Robert: Yes. He's all right now!
 

A guy named Billie Bob Joe goes to a costume dress party with a girl on his back.

Harold, answering the door: What are you supposed to be?
Billie Bob Joe: A turtle.
Harold: What do you mean?
Billie Bob Joe: The girl on my back is Michelle.
 

Monster: It is a very hot day today!
Witch: So, can I make you a lemonade?
Monster: Yes!
Witch: Poof!
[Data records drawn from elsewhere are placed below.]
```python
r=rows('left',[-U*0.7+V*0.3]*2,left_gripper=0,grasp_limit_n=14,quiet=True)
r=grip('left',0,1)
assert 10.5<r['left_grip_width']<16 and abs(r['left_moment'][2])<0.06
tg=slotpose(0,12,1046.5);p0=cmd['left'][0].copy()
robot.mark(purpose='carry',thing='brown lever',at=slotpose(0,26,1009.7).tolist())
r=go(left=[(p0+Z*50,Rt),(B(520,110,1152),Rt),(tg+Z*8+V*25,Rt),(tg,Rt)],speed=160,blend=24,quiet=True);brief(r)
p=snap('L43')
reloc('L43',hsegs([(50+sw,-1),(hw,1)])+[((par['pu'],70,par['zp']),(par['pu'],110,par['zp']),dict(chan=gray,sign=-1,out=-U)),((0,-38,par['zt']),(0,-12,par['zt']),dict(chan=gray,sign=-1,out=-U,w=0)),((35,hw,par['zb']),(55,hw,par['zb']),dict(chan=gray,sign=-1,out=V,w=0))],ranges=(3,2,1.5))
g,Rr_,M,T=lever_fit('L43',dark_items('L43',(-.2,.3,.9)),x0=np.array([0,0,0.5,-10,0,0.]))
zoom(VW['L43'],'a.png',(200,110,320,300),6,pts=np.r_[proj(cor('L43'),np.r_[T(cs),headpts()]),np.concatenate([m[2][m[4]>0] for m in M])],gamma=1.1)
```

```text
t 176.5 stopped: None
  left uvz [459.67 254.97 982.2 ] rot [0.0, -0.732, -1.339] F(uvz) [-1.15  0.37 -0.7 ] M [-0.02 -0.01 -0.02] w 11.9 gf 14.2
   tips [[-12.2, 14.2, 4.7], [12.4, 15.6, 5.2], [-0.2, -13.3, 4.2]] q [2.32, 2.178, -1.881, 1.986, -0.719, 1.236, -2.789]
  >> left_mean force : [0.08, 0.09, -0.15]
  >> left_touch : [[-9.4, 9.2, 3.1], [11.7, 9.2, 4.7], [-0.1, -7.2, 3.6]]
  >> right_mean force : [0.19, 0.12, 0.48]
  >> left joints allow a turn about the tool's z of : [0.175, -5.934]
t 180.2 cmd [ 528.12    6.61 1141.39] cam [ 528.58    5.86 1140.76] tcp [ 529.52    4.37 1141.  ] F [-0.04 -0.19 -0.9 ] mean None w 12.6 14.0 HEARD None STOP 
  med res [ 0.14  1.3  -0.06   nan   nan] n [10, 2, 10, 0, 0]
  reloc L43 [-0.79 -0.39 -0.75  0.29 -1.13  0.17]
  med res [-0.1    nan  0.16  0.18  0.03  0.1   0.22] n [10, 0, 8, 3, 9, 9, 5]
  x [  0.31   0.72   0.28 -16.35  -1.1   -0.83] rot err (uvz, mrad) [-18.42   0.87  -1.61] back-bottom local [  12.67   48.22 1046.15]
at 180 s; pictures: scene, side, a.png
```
You're lemonade!
 

A skeleton went to the doctor. The doctor looked at the skeleton and said, "Aren't you a little late?"
 

A skeleton walks in to a bar. He goes to the bartender and says, "I'm going to need a beer and a mop."
 

Patty came up to a boy with a sheet over his head on Halloween and asked, "Are you a ghost?"
The boy replied, "No, of course not! I'm an unmade bed!"
 

A ghost had been staying in a bed and breakfast hotel and when he came down for dinner he asked the waitress, "Please can I have two eggs, one tough and one rubbery, really tough bacon and burned, fried bread?"
The waitress said, "Sir, we really can't serve that kind of horrid food here."
The ghost replied, "Well, you did yesterday!"
 

Patient: Doctor, I think that I've been bitten by a vampire.
Doctor: Drink this glass of water.
Patient: Will it make me better?
Doctor: No, but I'll be able to see if your neck leaks.